The researchers used the 48-inch Samuel Oschin Telescope at Caltech's Palomar Observatory near San Diego. Within days, telescopes in Chile, Spain, Arizona and Hawaii observed the object. NASA's new Spitzer Space Telescope also looked for it.

Sedna is extremely far from the Sun, in the coldest know region of our solar system, where temperatures never rise above minus 240 degrees Celsius (minus 400 degrees Fahrenheit).

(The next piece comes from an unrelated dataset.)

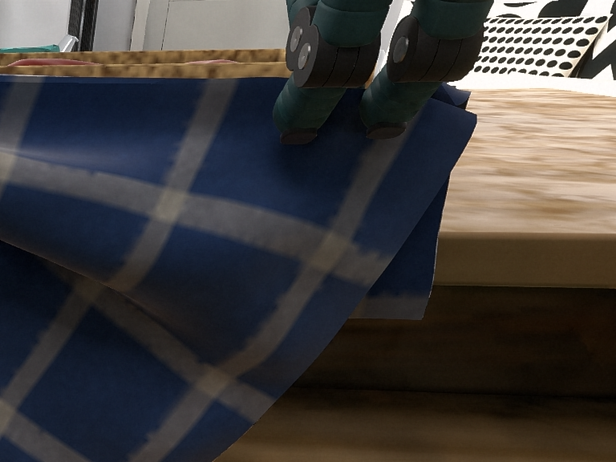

The planetoid is usually even colder, because it approaches the Sun only briefly during its 10,500-year solar orbit. At its most distant, Sedna is 130 billion kilometers (84 billion miles) from the Sun, which is 900 times Earth's solar distance.

Scientists used the fact that even the Spitzer telescope was unable to detect the heat of the extremely distant, cold object to determine it must be less than 1,700 kilometers (about 1,000 miles) in diameter, which is smaller than Pluto. By combining available data, Brown estimated Sedna's size at about halfway between Pluto and Quaoar, the planetoid discovered by the same team in 2002.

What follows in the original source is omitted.